Kerschbaumer F, Kerschbaumer G, Deghani F
Klinik Rotes Kreuz, Frankfurt, Deutschland.
Orthopade. 2007 Oct;36(10):928-32, 934. doi: 10.1007/s00132-007-1144-x.
The use of the dorsal approach to the hip joint for insertion of an endoprosthesis is associated with a dislocation rate of 1-7%, which is higher than comparable operations using an anterolateral approach. In recent years an enhanced dorsal capsular reconstruction technique has been recommended with increasing frequency. This has reduced the likelihood of dislocation to 0-3%. Controlled studies comparing the dorsal approaches with and without soft tissue reconstruction have documented significantly better results after soft tissue reconstruction, with a probability of 0-3% for dislocation. In order to understand the dorsal instability of the hip joint following implantation of an endoprosthesis, we describe the pathophysiology and the possible reasons for dislocation. Many factors, such as cup position, length of the neck of the femoral implant, diameter of the implant head, the condition of the dorsal soft tissues and the patient's general condition, influence the outcome of the operation and the frequency of dislocation. Possible ways for preventing posterior dislocation are described with reference to both surgical technique and patient selection. The current range of surgical treatment options for recurrent dislocation are presented: modular cups, dual-head cups, constrained cups, high offset femoral neck and soft tissue interventions.

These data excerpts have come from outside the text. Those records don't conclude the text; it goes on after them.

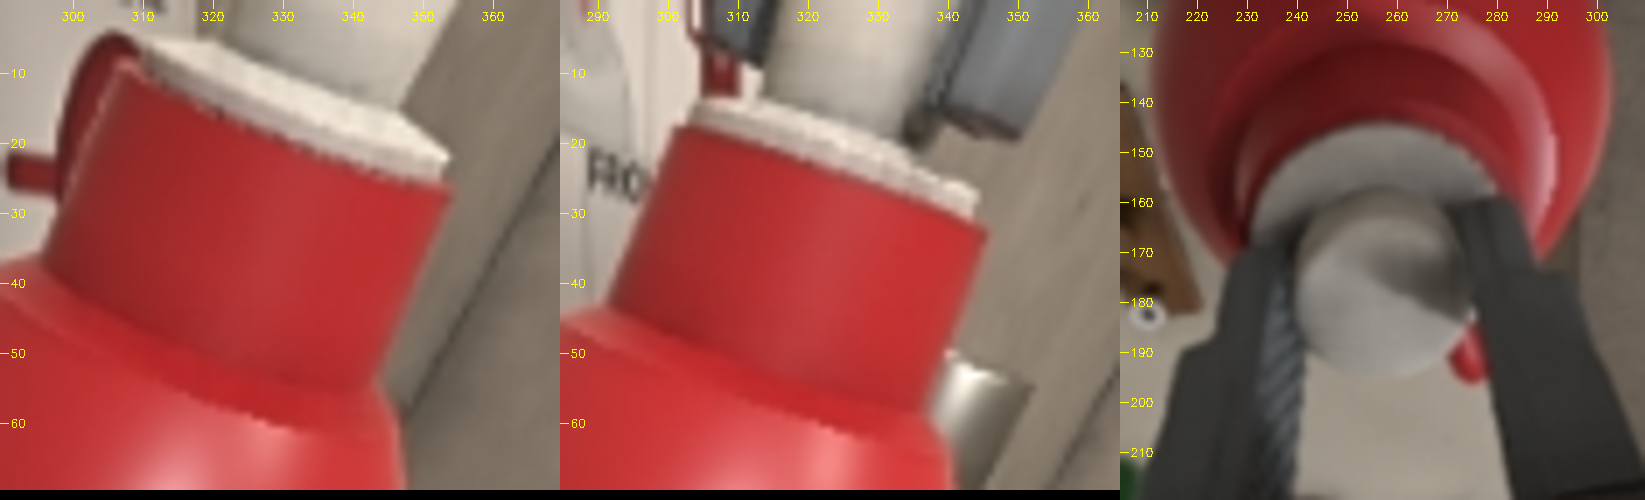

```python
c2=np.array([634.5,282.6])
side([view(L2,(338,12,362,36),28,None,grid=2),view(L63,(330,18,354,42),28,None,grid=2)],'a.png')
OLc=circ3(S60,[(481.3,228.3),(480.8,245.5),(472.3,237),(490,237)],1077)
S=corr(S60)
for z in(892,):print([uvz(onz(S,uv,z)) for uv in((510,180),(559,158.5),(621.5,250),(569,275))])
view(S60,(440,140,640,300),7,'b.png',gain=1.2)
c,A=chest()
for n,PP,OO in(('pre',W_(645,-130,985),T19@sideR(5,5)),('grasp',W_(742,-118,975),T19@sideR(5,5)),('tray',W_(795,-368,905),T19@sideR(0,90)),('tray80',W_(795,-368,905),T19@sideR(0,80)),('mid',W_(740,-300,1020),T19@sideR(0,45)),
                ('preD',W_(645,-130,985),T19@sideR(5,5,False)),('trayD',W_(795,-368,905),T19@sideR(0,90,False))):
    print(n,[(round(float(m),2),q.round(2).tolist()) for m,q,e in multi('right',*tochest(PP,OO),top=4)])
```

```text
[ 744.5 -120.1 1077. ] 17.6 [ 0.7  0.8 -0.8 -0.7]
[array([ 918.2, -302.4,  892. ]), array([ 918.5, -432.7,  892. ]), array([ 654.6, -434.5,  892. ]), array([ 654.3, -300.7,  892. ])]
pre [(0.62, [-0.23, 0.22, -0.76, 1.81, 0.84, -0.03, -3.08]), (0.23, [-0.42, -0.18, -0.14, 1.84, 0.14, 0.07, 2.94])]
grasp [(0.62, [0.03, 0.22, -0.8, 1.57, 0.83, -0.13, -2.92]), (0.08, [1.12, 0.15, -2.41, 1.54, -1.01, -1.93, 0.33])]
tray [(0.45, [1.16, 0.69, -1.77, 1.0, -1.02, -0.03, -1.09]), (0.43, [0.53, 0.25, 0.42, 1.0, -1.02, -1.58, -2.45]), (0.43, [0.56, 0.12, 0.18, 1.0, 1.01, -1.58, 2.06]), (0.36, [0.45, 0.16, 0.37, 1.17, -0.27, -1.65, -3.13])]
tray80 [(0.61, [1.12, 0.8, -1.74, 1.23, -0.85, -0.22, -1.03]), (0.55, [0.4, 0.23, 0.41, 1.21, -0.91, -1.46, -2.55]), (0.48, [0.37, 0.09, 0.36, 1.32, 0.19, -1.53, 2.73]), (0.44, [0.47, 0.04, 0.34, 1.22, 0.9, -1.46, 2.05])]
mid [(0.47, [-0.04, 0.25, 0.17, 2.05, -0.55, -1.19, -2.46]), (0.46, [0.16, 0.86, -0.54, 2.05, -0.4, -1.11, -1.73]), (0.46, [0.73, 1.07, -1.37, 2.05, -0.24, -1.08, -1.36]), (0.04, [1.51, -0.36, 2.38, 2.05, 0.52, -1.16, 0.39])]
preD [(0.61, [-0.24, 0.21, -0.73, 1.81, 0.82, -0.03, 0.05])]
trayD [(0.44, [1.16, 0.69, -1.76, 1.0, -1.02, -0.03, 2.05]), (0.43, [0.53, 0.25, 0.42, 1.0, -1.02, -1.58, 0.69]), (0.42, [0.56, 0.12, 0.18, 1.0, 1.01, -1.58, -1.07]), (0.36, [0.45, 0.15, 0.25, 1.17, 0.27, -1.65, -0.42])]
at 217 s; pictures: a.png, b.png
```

采用髋关节后路入路植入假体时,脱位率为1%-7%,高于采用前外侧入路的类似手术。近年来,一种改良的背侧关节囊重建技术的推荐频率越来越高。这已将脱位可能性降低至0%-3%。比较有无软组织重建的后路入路的对照研究表明,软组织重建后效果明显更好,脱位概率为0%-3%。为了解假体植入后髋关节的后方不稳定情况,我们描述了其病理生理学及脱位的可能原因。许多因素,如髋臼位置、股骨假体颈部长度、假体头直径、背侧软组织状况及患者一般状况,都会影响手术结果和脱位频率。本文参考手术技术和患者选择描述了预防后方脱位的可能方法。还介绍了复发性脱位目前的手术治疗选择范围:组合式髋臼杯、双头髋臼杯、限制性髋臼杯、高偏移股骨颈及软组织干预措施。